Rogelio Alaniz
En Trípoli, en Bengasi, en Tobruk, en Jalu, en Syrta, es decir, en las principales ciudades de Libia, el espectáculo es dantesco: edificios en llamas, calles transformadas en barricadas, tanques de guerra tomados por los rebeldes que festejan eufóricos la hazaña, soldados armados hasta los dientes y civiles resistiendo con armas improvisadas, algunos de ellos encapuchados, pero muchos con el rostro descubierto como si ya no les importara ser identificados por los servicios secretos del dictador o como si ya no les importara arriesgar la vida, perderla incluso, para sacarse de encima una dictadura que cuando ellos llegaron al mundo ya era antigua, corrupta y despótica.
Los jóvenes, y en particular los jóvenes estudiantes, son la vanguardia de la rebeldía social, un rasgo occidental si se quiere, y el testimonio de que esta dictadura dirigida con mano de hierro por un megalómano transformado según las circunstancias en un padre bueno y severo o en un desencajado perro rabioso, algunas modernizaciones produjo y hoy son esas modernizaciones culturales las que lo van a enviar al lugar que se merece: el basurero de la historia.
¿Será así? Espero que sea así; todo parece indicar que será así. El dictador por lo pronto ha desaparecido -algunos dicen que su ausencia se explica porque en estos días se hizo una cirugía estética para disimular arrugas y flaccideces- pero su lugar ha sido ocupado por los hijos. La familia, como dicen los mafiosos sicilianos, que aprendieron esos ritos de la tradición árabe.

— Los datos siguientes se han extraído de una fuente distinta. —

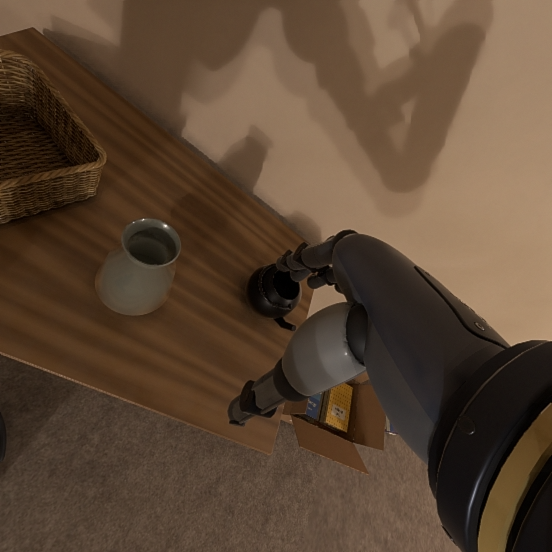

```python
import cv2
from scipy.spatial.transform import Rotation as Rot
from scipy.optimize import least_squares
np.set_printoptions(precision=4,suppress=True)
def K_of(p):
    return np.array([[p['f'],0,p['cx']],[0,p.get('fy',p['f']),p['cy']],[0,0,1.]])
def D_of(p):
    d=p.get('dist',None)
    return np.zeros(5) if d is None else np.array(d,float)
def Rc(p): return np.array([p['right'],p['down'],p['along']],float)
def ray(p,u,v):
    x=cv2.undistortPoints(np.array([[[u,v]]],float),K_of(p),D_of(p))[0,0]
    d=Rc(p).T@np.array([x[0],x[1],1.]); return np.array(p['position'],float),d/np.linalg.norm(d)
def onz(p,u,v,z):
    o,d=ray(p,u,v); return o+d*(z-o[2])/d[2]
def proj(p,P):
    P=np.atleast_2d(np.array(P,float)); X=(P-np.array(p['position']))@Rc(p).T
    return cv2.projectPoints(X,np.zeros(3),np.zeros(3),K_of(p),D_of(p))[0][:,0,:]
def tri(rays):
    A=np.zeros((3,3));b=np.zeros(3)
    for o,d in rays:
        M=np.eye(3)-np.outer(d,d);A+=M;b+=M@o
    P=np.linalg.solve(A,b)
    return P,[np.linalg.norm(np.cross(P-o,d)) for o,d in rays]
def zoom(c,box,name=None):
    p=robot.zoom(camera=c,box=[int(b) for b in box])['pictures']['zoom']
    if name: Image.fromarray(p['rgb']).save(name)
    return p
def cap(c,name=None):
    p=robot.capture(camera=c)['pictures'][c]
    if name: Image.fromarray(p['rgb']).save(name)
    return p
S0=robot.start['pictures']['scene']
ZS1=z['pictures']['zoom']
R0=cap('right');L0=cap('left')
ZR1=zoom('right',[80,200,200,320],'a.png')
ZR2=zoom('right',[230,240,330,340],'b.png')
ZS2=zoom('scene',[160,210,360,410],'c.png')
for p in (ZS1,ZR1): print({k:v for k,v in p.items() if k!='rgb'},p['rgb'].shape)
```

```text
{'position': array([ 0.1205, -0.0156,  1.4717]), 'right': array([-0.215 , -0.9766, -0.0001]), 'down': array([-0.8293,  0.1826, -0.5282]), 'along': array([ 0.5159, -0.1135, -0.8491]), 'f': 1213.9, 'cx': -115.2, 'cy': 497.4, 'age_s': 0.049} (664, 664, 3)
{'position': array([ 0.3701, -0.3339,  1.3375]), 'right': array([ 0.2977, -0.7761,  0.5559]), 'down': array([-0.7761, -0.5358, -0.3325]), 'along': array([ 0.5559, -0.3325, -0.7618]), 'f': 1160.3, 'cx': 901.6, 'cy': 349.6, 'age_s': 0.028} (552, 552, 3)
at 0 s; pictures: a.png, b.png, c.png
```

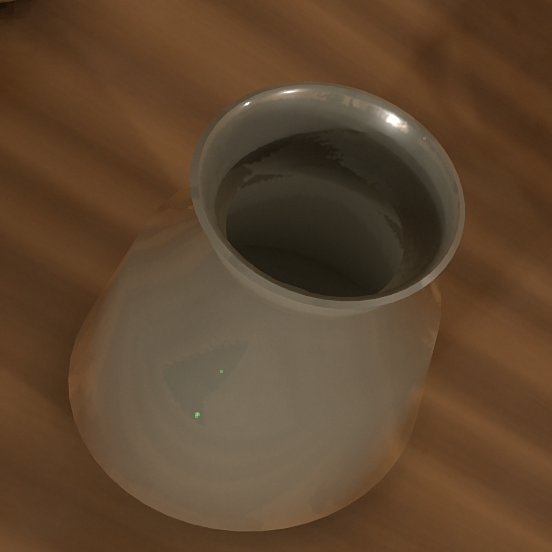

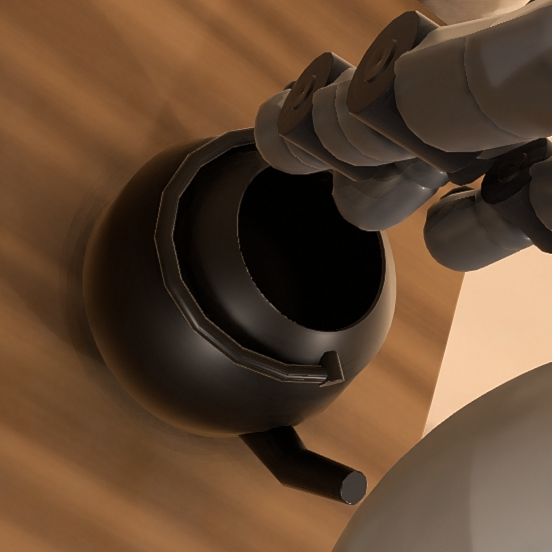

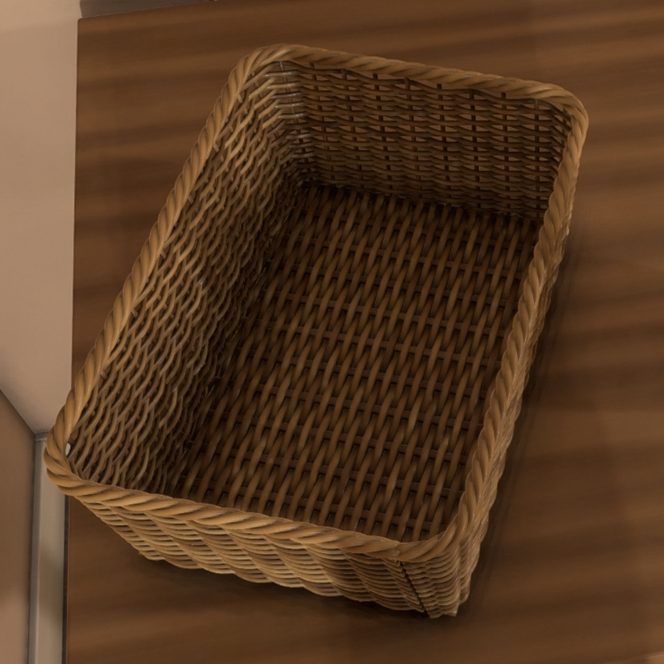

No es casualidad que los déspotas actuales designen herederos a sus hijos. Por el contrario, es lo previsible, lo lógico, la respuesta inevitable de quienes conciben a la familia como una entidad superior al individuo y al Estado. Así lo hicieron el rey de Jordania y el dictador de Siria. Así pensaban hacerlo Ben Alí, Mubarak y, seguramente, Al Gadafi. Para ser justo, habría que decir también que lo mismo ocurre en Corea del Norte con la dinastía de los Kim il Sung y en Cuba con la dinastía de los Castro, dinastía que, dicho sea de paso, es la más antigua del mundo, con más de medio siglo de ejercicio absoluto del poder.